MG: Politically you get this very polarized view: Republicans say it was a total flop and Democrats say it prevented a second Great Depression. A lot of Democrats say we should have just had more. When I talked to regular people who were out of work or hoping to find jobs, a lot of folks were disappointed, hoping that it [the stimulus] would be more noticeable and would bring more jobs into their communities. But I also spoke to people who benefitted. [They said] if it wasn’t for the stimulus, “I wouldn’t have had this extra unemployment benefit and would have been completely out of my house.”
TFT: President Obama’s liberal critics complain that he compromised too much, that Christina Romer, Obama’s chair of the Council of Economic Advisers, wanted a $1.2 trillion package, but it wasn’t advanced for political reasons. Your thoughts?

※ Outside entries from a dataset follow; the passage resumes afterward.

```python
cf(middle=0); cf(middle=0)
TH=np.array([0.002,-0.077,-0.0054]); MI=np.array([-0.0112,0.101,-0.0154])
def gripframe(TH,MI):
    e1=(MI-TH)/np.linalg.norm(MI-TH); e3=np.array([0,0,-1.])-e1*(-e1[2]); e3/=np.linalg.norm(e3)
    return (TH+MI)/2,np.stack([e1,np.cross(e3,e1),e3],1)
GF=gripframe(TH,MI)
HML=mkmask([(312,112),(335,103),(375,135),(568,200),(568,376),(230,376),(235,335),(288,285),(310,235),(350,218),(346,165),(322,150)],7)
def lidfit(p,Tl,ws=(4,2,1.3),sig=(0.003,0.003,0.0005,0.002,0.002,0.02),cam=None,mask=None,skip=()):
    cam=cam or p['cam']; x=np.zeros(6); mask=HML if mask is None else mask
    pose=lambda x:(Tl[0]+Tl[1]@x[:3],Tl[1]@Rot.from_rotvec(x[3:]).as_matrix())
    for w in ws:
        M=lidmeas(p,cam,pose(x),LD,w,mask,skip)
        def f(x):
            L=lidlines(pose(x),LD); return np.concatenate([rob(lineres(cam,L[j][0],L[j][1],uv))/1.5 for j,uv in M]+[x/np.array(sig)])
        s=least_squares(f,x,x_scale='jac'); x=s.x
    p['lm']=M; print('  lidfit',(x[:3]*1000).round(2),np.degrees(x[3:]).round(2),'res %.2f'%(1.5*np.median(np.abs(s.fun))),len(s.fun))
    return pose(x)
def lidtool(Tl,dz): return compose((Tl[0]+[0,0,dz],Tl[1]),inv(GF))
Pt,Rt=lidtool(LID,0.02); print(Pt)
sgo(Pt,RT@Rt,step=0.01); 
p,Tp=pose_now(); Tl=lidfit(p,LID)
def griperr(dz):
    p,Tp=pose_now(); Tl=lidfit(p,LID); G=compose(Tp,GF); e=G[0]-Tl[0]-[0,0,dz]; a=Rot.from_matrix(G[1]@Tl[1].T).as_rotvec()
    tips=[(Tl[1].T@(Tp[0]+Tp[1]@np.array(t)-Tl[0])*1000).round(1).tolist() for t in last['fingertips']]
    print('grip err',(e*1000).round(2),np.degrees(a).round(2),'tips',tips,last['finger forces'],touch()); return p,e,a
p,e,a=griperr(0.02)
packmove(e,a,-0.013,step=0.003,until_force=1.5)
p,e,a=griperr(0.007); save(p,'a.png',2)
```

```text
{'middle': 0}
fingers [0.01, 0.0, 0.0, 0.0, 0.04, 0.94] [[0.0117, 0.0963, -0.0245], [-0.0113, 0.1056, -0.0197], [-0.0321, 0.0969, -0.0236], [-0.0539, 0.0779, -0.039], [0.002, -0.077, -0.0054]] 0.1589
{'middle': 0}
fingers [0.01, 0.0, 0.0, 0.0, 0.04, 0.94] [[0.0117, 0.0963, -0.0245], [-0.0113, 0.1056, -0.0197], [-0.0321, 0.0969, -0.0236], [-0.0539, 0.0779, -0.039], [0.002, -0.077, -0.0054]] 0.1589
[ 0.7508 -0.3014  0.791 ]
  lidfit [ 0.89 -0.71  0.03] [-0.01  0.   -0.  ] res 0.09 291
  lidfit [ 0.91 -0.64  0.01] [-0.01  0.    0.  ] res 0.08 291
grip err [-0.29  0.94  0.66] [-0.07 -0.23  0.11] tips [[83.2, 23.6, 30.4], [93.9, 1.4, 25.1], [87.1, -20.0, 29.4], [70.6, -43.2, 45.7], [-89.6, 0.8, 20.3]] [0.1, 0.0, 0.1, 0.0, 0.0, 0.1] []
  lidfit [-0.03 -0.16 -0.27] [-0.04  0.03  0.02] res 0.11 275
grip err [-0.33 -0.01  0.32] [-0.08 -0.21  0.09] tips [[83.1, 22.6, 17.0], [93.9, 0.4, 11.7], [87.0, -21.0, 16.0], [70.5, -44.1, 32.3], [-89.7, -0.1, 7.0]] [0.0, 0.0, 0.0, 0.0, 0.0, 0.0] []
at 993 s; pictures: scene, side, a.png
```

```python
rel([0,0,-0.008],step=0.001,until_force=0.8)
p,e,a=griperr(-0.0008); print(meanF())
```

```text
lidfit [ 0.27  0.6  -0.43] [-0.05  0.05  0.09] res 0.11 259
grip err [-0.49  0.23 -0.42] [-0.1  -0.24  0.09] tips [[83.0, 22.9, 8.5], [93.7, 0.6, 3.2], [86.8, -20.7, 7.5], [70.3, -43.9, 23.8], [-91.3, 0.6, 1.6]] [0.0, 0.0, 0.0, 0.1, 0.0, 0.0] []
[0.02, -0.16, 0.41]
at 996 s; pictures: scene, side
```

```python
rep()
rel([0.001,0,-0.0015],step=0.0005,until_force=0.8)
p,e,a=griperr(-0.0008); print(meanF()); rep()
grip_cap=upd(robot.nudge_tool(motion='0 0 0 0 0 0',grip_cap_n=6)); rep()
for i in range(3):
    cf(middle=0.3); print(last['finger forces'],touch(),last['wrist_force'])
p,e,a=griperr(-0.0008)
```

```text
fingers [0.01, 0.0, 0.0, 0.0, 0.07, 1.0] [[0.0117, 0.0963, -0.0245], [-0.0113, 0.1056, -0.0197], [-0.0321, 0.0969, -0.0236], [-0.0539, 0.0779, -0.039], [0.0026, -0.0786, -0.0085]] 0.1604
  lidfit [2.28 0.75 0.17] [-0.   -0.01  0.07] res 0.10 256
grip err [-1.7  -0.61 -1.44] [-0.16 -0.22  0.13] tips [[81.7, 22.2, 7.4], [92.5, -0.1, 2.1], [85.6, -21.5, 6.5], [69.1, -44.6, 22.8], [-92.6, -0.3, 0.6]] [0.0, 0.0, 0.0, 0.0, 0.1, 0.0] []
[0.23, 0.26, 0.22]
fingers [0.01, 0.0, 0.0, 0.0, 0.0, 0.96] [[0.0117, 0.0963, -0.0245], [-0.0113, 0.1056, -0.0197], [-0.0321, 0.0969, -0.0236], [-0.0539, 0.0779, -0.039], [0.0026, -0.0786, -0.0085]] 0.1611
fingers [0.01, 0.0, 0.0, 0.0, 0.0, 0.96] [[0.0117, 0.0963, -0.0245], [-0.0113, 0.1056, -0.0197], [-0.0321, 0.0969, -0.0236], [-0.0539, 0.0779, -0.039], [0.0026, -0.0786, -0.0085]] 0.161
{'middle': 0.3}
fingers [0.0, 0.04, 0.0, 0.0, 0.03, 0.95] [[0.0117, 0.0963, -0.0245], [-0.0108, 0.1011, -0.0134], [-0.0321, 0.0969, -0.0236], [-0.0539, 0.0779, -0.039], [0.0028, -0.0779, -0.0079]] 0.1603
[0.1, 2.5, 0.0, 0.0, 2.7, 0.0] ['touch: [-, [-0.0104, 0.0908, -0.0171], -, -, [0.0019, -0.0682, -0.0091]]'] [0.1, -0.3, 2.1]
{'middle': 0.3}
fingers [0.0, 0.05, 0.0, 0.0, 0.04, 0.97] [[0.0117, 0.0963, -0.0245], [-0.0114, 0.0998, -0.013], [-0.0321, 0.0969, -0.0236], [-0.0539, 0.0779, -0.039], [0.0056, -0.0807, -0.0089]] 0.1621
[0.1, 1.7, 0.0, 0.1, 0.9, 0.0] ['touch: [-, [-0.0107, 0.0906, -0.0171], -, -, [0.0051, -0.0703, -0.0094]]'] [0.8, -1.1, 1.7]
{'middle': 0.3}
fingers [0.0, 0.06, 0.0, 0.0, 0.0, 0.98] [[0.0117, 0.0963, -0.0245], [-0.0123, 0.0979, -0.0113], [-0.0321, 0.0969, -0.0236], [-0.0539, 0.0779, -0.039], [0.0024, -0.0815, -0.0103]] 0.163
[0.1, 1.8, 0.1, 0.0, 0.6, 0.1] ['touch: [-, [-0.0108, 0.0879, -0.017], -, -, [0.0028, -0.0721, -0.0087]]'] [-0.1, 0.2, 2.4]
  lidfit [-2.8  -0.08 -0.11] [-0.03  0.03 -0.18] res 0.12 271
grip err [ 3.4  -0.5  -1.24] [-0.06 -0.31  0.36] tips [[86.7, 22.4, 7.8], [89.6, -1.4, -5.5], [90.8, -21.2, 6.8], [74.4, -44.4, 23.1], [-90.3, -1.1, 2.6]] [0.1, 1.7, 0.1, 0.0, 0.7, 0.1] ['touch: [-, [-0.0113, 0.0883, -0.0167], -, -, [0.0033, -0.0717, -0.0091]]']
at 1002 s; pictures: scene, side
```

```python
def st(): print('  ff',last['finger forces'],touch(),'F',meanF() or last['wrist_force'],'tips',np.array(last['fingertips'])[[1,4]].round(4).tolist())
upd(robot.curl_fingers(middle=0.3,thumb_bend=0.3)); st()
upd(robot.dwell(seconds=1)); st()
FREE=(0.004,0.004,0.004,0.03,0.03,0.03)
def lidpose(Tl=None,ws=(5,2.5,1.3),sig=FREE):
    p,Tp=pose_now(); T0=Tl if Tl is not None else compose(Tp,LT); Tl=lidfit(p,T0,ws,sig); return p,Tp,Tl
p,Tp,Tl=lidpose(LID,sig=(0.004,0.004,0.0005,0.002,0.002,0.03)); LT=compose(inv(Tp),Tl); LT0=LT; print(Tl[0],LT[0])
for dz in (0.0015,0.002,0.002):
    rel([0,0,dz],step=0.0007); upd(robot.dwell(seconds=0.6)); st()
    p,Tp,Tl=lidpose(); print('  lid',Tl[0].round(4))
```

MG: In my discussions with Dr. Romer and others on the team, there was an economic model that was done on the $1.2 trillion economic stimulus, but it was not something she pushed very hard. [Economic adviser] Larry Summers and [incoming White House Chief of Staff] Rahm Emanuel [believed] that they would never get a trillion-dollar bill through Congress. There was a political caution and almost internal censorship to not look politically naïve. Dr. Romer told me she was the new kid in Washington. So when they got up to $800 billion she thought that was a pretty big coup because at the time they were talking about $600 billion. And when they went into this meeting on December 8, 2008, to really lay out the stimulus effects, they were taking about $700, $800, $900 billion. And no one really mentioned “the T word” at this meeting.